Todas las partes móviles del vehículo necesitan la aplicación periódica de algún producto que minimice o elimine el roce entre los componentes, de modo de evitar el desgaste. Hay sistemas, como el motor, la dirección y la caja de engranajes que usan aceites livianos. Otros lo requieren más denso o incluso grasa; en este grupo se encuentran el eje de la trasmisión y los rodamientos de las ruedas.

El primer tipo de aceite mencionado, según las indicaciones del fabricante, debe renovarse cada cierto tiempo o después de una determinada cantidad de kilómetros recorridos. La razón es que durante su uso puede irse contaminando y degradando, con lo que pierde las características que le hacen aprovechable.

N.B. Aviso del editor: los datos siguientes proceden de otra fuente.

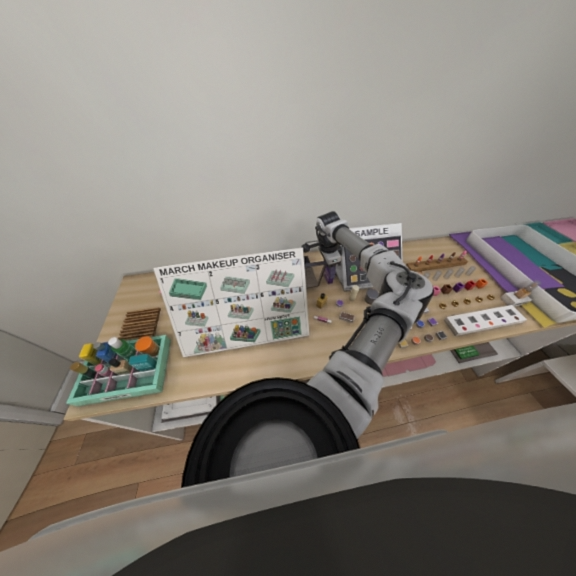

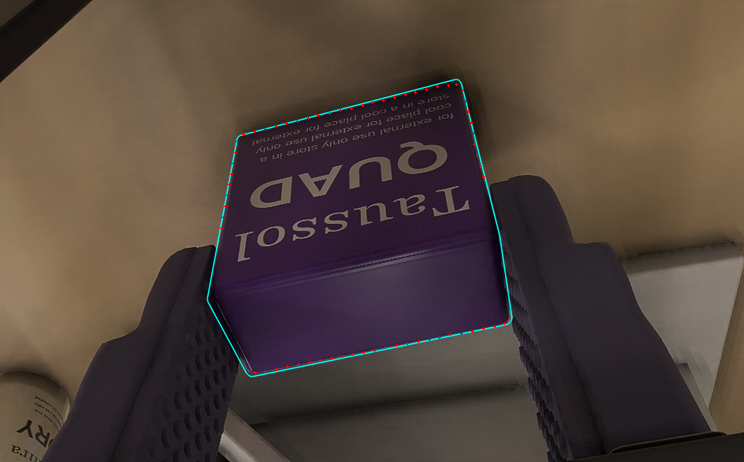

El aceite del motor, por ejemplo, en operación normal, tiene que ser capaz de resistir altas temperaturas y presiones; además de que, necesita poseer propiedades detergentes a fin de conservar limpios los conductos por donde se desplaza. Estas sustancias, a su vez requieren higienizarse; por lo cual se utiliza un filtro que retiene las impurezas durante el tiempo de vida útil.

En los talleres mecánicos de cambio de filtro en alicante te lo reemplazarán por uno nuevo. Este será igual o un homólogo, de acuerdo a los catálogos que establecen las relaciones entre las distintas marcas. Se deben cumplir los lapsos de tiempo o de distancias recorridas para que no se conviertan en cuellos de botella en el funcionamiento del motor.

En estos establecimientos, asimismo, se cumplen los convenios y las regulaciones de ley que permiten gestionar debidamente los productos reemplazados y trasladarlos a los lugares que la ciudad ha dispuesto con este fin. Todo esto con el propósito de prevenir la contaminación.

Mantener la lubricación en óptimas condiciones evita que las diferentes partes que se mueven miles de veces por minuto rocen entre sí. De lo contrario se provocaría su deterioro y las consecuencias que de ello se deriven.